Pinterest can be used for a variety of different reasons but for business most use it as part of their marketing strategy. Branding and lead generation are the two ways to divide your marketing goals with Pinterest which means keeping to a level of consistency for your strategies and featuring strong calls to action. Something very different with Pinterest is the fact that pins with prices listed get 36% more likes than those without.

Inclusion of pricing is something that will hurt you on other platforms due to a combination of algorithms that see it as spam (Facebook) or users being turned off by salesy copy. This is why Pinterest acts more like a search engine than most social media sites/apps. For many in the event industry, inclusion of pricing even on their websites is problematic. To take advantage of this behavior, consider the inclusion of pricing ranges or “starting at” prices. Again, Pinterest is a strong platform for commodity buying so service-based companies should adapt to get their full marketing potential.

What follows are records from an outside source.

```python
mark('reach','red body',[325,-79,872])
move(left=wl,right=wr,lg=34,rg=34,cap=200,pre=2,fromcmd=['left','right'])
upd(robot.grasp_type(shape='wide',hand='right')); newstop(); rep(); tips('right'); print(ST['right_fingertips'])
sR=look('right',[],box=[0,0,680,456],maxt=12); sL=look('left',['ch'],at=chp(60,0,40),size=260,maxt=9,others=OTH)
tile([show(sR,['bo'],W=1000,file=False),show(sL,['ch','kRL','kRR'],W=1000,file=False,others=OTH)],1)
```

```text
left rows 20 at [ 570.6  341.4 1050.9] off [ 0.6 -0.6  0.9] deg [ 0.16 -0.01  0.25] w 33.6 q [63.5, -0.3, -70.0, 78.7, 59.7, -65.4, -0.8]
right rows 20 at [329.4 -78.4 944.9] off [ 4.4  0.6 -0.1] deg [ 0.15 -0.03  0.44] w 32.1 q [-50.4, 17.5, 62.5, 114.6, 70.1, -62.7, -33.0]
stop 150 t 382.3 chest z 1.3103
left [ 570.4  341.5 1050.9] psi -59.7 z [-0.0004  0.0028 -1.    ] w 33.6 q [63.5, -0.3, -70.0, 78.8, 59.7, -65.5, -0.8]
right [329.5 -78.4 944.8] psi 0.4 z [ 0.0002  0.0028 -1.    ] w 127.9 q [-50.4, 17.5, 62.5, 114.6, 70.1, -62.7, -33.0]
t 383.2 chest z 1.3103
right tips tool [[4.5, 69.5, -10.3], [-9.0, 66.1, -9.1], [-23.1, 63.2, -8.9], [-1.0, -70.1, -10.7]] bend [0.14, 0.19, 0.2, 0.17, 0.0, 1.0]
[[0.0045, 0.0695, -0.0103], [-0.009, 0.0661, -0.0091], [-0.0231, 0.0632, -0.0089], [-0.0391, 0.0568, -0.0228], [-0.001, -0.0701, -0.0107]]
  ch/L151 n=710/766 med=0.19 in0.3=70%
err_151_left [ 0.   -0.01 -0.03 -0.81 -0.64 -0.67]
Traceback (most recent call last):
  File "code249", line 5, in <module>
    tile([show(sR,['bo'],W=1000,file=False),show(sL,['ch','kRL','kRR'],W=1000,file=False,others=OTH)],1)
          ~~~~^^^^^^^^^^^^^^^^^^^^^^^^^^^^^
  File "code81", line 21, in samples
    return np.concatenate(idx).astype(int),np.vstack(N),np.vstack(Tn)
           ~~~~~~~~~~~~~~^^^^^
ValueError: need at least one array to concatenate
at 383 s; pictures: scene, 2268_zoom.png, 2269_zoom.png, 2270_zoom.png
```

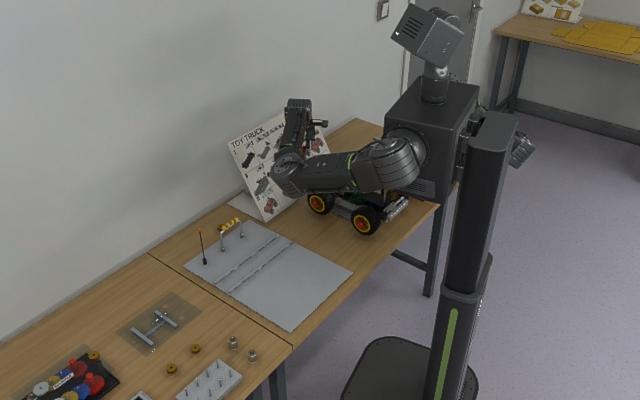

When creating boards in order to draw attention to your services, offering practical value is the only way to gain momentum with Pinterest. The words “DIY”, “Cup” and “Recipe” are the most popular words for pinning. This tells you a lot about user behavior. With Facebook or Twitter, the most popular search terms are always things in the current popular culture and that’s why news agencies are always turning to them for what’s “trending”. Pinterest success comes from organized value over topical engagement. There is an element of “set it and forget it” that will pay dividends in a way that a post you made on Facebook two months ago never will. The right image and value proposition in accompanied text is much more important than the timing of your posts. Make sure you give people something that will impact their lives for months and years to come.

Advanced Pinterest Board Strategies for Event Professionals

Here are some advanced Pinterest strategies you and your team can adopt today to reach your marketing, client retention, team synergy, and creative goals. Pinterest is a very visual and creative tool that can be used for a variety of reasons and purposes. Discussing these at your next team meeting might be just the inspiration you were looking for.  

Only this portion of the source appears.